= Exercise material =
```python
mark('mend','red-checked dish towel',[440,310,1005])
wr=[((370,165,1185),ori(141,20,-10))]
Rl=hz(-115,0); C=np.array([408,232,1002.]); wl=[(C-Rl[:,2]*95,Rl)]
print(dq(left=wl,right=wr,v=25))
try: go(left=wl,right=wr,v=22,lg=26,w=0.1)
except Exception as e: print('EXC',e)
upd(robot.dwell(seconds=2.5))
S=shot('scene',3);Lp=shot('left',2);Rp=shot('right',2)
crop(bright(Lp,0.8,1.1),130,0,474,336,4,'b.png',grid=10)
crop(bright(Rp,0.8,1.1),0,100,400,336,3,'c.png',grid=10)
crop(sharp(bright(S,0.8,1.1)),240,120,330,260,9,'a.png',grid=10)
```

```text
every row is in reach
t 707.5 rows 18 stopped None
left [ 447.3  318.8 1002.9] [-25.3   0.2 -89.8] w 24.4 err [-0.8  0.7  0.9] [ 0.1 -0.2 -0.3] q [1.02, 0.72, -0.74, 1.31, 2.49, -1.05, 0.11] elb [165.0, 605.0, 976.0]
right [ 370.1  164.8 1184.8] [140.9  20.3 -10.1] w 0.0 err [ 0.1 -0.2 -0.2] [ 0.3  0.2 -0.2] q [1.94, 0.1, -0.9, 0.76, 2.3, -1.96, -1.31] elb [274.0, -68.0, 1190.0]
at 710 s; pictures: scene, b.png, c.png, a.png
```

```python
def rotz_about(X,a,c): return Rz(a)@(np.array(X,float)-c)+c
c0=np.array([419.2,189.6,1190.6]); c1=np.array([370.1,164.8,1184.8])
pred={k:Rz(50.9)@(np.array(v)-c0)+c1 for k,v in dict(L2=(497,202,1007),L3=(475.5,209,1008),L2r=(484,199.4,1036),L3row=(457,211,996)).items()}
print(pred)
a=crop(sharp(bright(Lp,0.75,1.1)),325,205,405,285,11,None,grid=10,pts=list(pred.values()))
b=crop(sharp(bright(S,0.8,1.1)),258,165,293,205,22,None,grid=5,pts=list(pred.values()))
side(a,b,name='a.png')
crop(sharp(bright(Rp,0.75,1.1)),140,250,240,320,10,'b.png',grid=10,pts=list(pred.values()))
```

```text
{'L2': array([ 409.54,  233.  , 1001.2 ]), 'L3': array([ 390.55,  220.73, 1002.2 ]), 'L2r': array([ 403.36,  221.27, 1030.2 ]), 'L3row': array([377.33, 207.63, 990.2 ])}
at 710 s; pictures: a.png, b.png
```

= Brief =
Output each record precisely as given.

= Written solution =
```python
mark('mend','red-checked dish towel',[440,310,1005])
wr=[((370,165,1185),ori(141,20,-10))]
Rl=hz(-115,0); C=np.array([408,232,1002.]); wl=[(C-Rl[:,2]*95,Rl)]
print(dq(left=wl,right=wr,v=25))
try: go(left=wl,right=wr,v=22,lg=26,w=0.1)
except Exception as e: print('EXC',e)
upd(robot.dwell(seconds=2.5))
S=shot('scene',3);Lp=shot('left',2);Rp=shot('right',2)
crop(bright(Lp,0.8,1.1),130,0,474,336,4,'b.png',grid=10)
crop(bright(Rp,0.8,1.1),0,100,400,336,3,'c.png',grid=10)
crop(sharp(bright(S,0.8,1.1)),240,120,330,260,9,'a.png',grid=10)
```

```text
every row is in reach
t 707.5 rows 18 stopped None
left [ 447.3  318.8 1002.9] [-25.3   0.2 -89.8] w 24.4 err [-0.8  0.7  0.9] [ 0.1 -0.2 -0.3] q [1.02, 0.72, -0.74, 1.31, 2.49, -1.05, 0.11] elb [165.0, 605.0, 976.0]
right [ 370.1  164.8 1184.8] [140.9  20.3 -10.1] w 0.0 err [ 0.1 -0.2 -0.2] [ 0.3  0.2 -0.2] q [1.94, 0.1, -0.9, 0.76, 2.3, -1.96, -1.31] elb [274.0, -68.0, 1190.0]
at 710 s; pictures: scene, b.png, c.png, a.png
```

```python
def rotz_about(X,a,c): return Rz(a)@(np.array(X,float)-c)+c
c0=np.array([419.2,189.6,1190.6]); c1=np.array([370.1,164.8,1184.8])
pred={k:Rz(50.9)@(np.array(v)-c0)+c1 for k,v in dict(L2=(497,202,1007),L3=(475.5,209,1008),L2r=(484,199.4,1036),L3row=(457,211,996)).items()}
print(pred)
a=crop(sharp(bright(Lp,0.75,1.1)),325,205,405,285,11,None,grid=10,pts=list(pred.values()))
b=crop(sharp(bright(S,0.8,1.1)),258,165,293,205,22,None,grid=5,pts=list(pred.values()))
side(a,b,name='a.png')
crop(sharp(bright(Rp,0.75,1.1)),140,250,240,320,10,'b.png',grid=10,pts=list(pred.values()))
```

```text
{'L2': array([ 409.54,  233.  , 1001.2 ]), 'L3': array([ 390.55,  220.73, 1002.2 ]), 'L2r': array([ 403.36,  221.27, 1030.2 ]), 'L3row': array([377.33, 207.63, 990.2 ])}
at 710 s; pictures: a.png, b.png
```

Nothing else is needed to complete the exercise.